BUTOR, Michel (1926 - )
"(...) ce cordon de phrases est un fil d'Ariane parce que je suis dans un labyrinthe, parce que j'écris pour m'y retrouver (...)"
Michel Butor, L'Emploi du Temps (1956), p. 274, éd. 10/18"(...) il me faut écrire un livre; ce serait pour moi le seul moyen de combler le vide qui s'est creusé, n'ayant plus d'autre liberté (...)"
Michel Butor, La Modification, p. 272, éd. 10/18"Je ne puis espérer me sauver seul. Tout le sang, tout le sable de mes jours s'épuiserait en vain dans cet effort pour me consolider.
Donc préparer, permettre, par exemple au moyen d'un livre, à cette liberté future hors de notre portée, lui permettre, dans une mesure si infime soit-elle de se constituer, de s'établir,
c'est la seule possibilité pour moi de jouir au moins de son reflet tellement admirable et poignant (...)"
Michel Butor, La Modification, p. 274, éd. 10/18"Chacun sait que le romancier construit ses personnages, qu'il le veuille ou non, le sache ou non, à partir des éléments de sa propre vie, que ses héros sont des masques par lesquels il se raconte et se rêve, que le lecteur n'est point pure passivité, mais qu'il reconstitue, à partir des signes rassemblés sur la page, une vision ou une aventure, en se servant lui aussi du matériel qui est à sa disposition, c'est-à-dire de sa propre mémoire, et que le rêve, auquel il parvient de la sorte, illumine ce qui lui manque.
Dans le roman, ce que l'on nous raconte, c'est donc toujours aussi quelqu'un qui se raconte et nous raconte."
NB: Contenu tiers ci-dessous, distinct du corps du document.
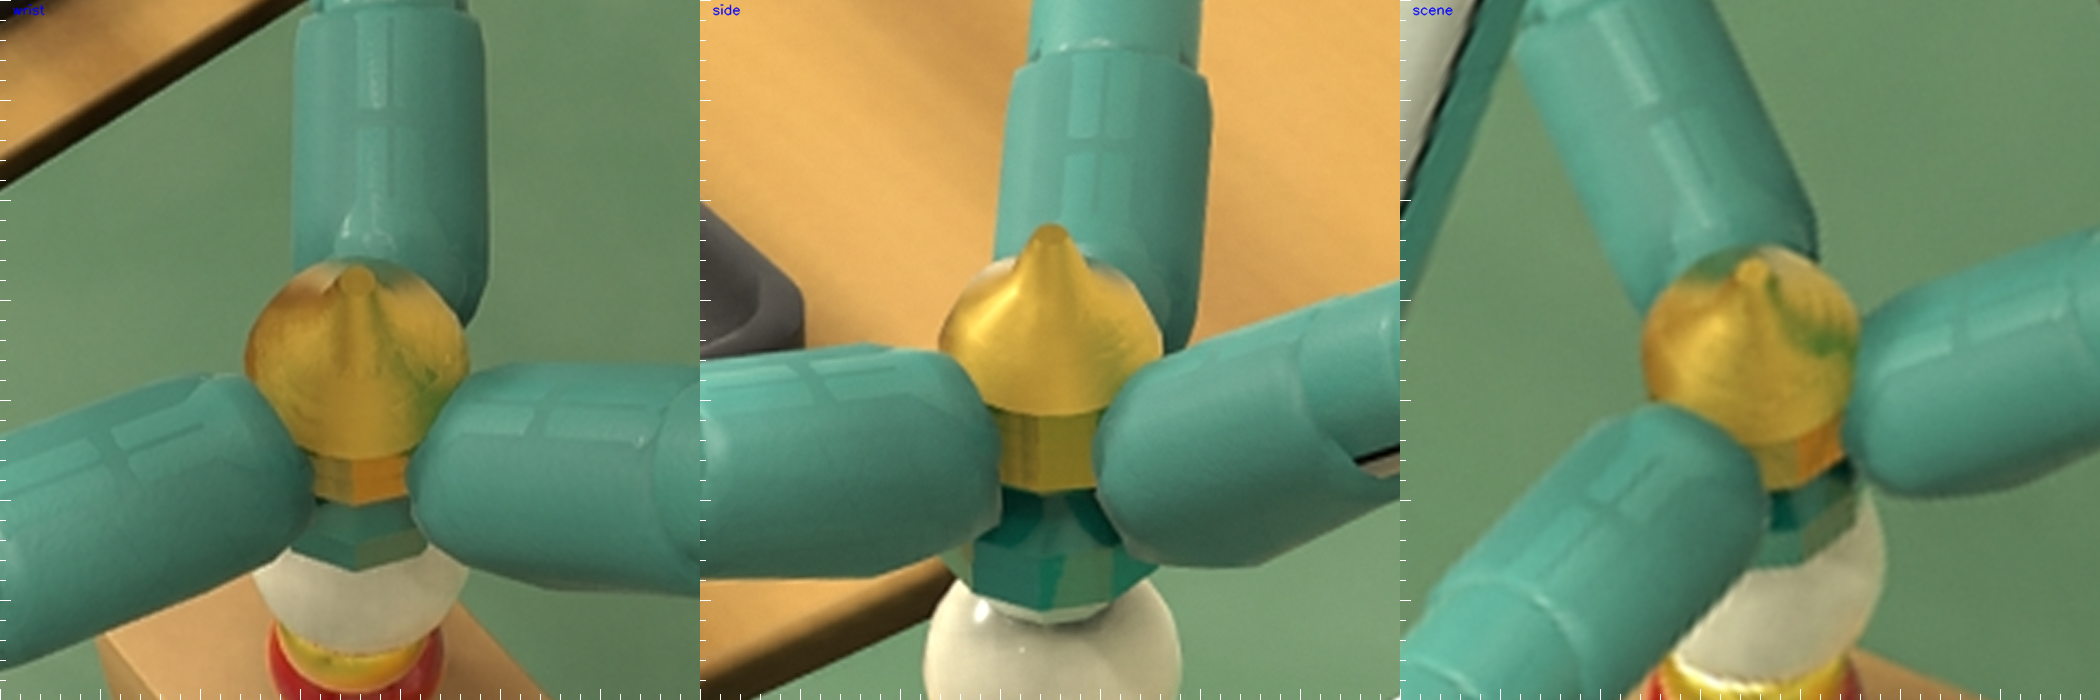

Michel Butor, Essais sur le Roman, p. 74, éd. Idées."Le narrateur, dans le roman, n'est pas une première personne pure. Ce n'est jamais l'auteur lui-même littéralement. Il ne faut pas confondre Robinson et Defoe, Marcel et Proust. Il est lui-même une fiction, mais parmi ce peuple de personnages fictifs, tous naturellement à la troisième personne, il est le représentant de l'auteur, sa persona. N'oublions pas qu'il est également le représentant du lecteur, très exactement le point de vue auquel l'auteur l'invite à se placer pour apprécier, pour goûter telle suite d'événements, en profiter."
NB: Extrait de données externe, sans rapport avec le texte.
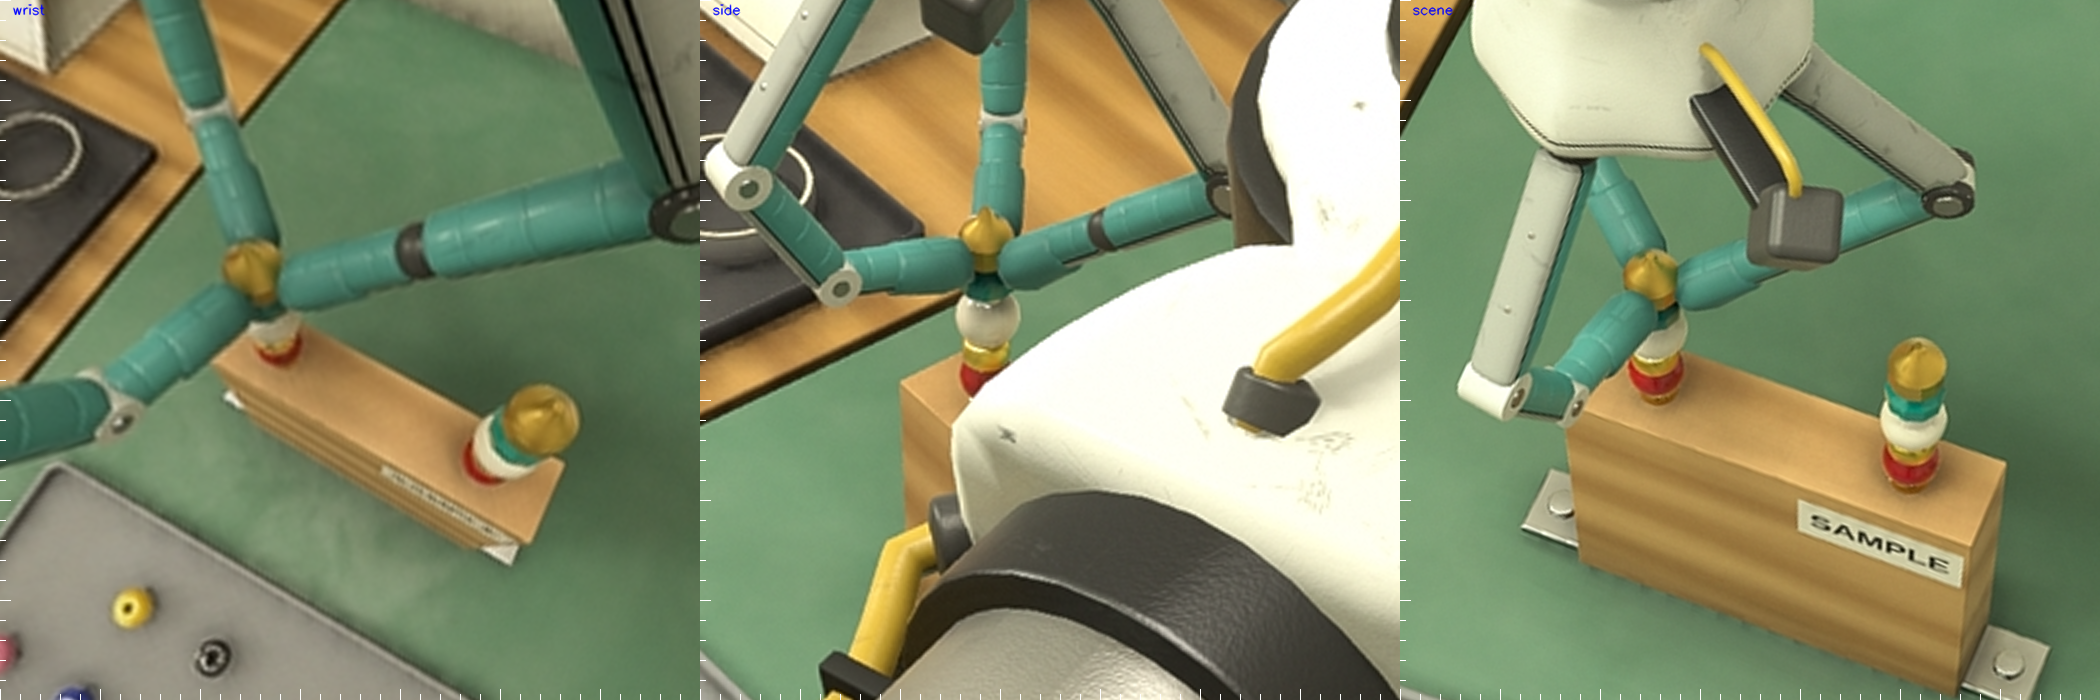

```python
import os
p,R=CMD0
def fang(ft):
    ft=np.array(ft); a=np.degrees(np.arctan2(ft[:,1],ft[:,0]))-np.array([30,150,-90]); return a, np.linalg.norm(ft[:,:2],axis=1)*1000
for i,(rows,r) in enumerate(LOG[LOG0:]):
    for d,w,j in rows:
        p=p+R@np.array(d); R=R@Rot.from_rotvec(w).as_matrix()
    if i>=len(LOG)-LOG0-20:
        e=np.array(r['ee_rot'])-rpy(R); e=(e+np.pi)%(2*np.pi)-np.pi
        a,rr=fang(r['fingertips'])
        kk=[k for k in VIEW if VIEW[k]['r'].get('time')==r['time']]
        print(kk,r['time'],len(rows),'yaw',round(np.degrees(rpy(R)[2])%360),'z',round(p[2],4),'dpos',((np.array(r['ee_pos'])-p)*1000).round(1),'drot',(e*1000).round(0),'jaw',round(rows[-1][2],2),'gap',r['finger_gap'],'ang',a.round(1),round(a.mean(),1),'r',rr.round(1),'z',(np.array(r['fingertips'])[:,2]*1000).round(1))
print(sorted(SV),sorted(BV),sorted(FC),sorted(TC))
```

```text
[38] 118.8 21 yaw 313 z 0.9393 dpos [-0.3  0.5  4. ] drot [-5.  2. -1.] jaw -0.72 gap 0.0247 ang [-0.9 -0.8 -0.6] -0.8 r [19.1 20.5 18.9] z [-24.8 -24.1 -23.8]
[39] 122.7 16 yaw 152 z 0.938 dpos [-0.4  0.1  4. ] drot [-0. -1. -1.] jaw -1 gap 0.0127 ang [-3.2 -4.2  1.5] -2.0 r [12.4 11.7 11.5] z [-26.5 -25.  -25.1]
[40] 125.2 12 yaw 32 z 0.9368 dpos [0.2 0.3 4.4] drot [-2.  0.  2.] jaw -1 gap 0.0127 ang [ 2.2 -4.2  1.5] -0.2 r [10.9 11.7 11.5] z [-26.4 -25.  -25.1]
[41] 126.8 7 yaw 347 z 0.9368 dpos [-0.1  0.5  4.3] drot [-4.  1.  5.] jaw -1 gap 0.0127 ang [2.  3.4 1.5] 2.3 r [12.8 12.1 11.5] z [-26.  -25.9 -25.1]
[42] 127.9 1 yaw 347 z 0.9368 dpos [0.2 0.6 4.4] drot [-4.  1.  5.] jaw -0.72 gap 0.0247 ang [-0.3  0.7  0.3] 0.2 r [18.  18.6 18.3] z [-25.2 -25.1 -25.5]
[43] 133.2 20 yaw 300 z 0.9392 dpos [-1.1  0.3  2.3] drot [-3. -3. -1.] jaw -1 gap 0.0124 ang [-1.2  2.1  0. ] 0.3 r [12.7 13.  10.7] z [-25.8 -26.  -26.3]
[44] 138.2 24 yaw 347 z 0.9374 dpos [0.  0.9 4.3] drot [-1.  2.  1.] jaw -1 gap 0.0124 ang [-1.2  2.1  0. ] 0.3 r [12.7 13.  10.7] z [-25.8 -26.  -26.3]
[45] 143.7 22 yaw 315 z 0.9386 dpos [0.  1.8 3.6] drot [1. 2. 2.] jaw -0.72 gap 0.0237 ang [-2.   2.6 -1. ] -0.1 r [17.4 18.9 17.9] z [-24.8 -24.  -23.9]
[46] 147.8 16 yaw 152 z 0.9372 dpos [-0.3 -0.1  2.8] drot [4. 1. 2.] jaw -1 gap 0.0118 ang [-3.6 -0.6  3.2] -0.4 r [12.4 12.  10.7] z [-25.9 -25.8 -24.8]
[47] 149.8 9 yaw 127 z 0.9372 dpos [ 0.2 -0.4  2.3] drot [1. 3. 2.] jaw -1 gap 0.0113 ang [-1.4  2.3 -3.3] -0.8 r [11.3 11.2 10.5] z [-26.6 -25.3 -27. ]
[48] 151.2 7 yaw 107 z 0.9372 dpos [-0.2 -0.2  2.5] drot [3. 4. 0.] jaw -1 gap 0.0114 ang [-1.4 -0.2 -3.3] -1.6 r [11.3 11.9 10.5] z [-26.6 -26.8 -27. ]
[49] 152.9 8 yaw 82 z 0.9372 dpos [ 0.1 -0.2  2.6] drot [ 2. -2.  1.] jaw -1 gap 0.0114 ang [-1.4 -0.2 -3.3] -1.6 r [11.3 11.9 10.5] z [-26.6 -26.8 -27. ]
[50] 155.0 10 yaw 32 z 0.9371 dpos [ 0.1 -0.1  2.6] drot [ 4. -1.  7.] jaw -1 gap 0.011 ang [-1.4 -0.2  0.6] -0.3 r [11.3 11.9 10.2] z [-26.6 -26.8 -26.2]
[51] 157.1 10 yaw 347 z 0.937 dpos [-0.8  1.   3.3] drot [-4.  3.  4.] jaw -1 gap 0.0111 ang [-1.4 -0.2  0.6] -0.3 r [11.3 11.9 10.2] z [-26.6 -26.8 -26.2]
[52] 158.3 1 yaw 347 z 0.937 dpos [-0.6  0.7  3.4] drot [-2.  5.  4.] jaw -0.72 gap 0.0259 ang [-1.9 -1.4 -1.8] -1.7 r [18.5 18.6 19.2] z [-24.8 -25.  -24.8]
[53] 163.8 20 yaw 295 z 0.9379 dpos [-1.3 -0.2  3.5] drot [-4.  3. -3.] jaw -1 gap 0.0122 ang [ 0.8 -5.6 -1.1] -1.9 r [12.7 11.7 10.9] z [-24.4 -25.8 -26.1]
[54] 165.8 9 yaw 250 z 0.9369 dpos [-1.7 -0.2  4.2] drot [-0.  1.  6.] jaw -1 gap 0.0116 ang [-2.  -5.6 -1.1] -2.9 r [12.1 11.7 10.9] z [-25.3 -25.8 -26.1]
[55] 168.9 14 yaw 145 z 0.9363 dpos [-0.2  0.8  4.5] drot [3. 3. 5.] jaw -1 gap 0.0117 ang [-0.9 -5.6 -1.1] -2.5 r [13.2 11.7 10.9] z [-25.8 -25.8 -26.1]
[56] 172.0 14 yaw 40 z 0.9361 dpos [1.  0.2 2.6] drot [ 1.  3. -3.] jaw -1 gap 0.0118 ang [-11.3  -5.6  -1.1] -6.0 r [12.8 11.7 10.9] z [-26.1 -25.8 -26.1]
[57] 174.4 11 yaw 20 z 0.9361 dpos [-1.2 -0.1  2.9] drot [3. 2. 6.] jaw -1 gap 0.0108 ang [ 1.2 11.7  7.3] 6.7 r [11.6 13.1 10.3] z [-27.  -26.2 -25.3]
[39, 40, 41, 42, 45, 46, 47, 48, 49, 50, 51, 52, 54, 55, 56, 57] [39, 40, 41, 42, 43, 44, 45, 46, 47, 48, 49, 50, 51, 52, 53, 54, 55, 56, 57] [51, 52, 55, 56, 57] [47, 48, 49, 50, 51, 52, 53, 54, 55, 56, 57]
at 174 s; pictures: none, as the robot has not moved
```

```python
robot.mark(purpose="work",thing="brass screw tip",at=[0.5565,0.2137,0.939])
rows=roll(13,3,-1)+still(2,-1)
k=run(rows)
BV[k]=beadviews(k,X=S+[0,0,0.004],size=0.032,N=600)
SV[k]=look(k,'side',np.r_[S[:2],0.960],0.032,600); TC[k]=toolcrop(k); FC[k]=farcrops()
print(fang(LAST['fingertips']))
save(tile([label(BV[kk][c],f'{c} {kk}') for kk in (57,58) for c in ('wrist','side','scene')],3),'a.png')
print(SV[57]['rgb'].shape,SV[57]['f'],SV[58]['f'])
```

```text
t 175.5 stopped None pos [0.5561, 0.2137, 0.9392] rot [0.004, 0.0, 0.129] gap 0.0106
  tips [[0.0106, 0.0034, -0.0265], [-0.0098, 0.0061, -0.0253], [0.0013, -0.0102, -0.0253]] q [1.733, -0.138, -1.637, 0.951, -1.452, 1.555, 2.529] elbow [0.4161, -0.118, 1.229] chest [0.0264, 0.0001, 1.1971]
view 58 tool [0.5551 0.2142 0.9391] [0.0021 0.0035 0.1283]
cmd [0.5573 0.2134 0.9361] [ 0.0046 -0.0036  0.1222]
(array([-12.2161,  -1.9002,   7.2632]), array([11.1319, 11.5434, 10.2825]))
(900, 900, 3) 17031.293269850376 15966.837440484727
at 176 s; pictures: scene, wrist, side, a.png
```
Michel Butor, Essais sur le Roman, p. 76, éd. Idées.
"Il y a certes un roman naïf et une consommation naïve du roman, comme délassement ou divertissement, ce qui permet de passer une heure ou deux, de "tuer le temps", et toutes les grandes œuvres, les plus savantes, les plus ambitieuses, les plus austères, sont nécessairement en communication avec le contenu de cette énorme rêverie, de cette mythologie diffuse, de cet innombrable commerce, mais elles jouent aussi un rôle tout autre et absolument décisif : elles transforment la façon dont nous voyons et racontons le monde, et par conséquent transforment le monde."
Michel Butor (1926 - ), Essais sur le Roman (1960), p. 112, éd. Idées.
"Il ne peut y avoir de réalisme véritable que si l'on fait sa part à l'imagination, si l'on comprend que l'imaginaire est dans le réel, et que nous voyons le réel par lui. Une description du monde qui ne tiendrait pas compte du fait que nous rêvons ne serait qu'un rêve. Le mot réalisme ne peut désigner qu'une attitude morale, une volonté de tenir compte des choses telles qu'elles sont, sans se contenter d'illusions, de consolations; cela implique une volonté de tenir compte des rêves tels qu'ils sont."
Michel Butor (1926 - ), Essais sur le Roman (1960), p. 182, éd. Idées.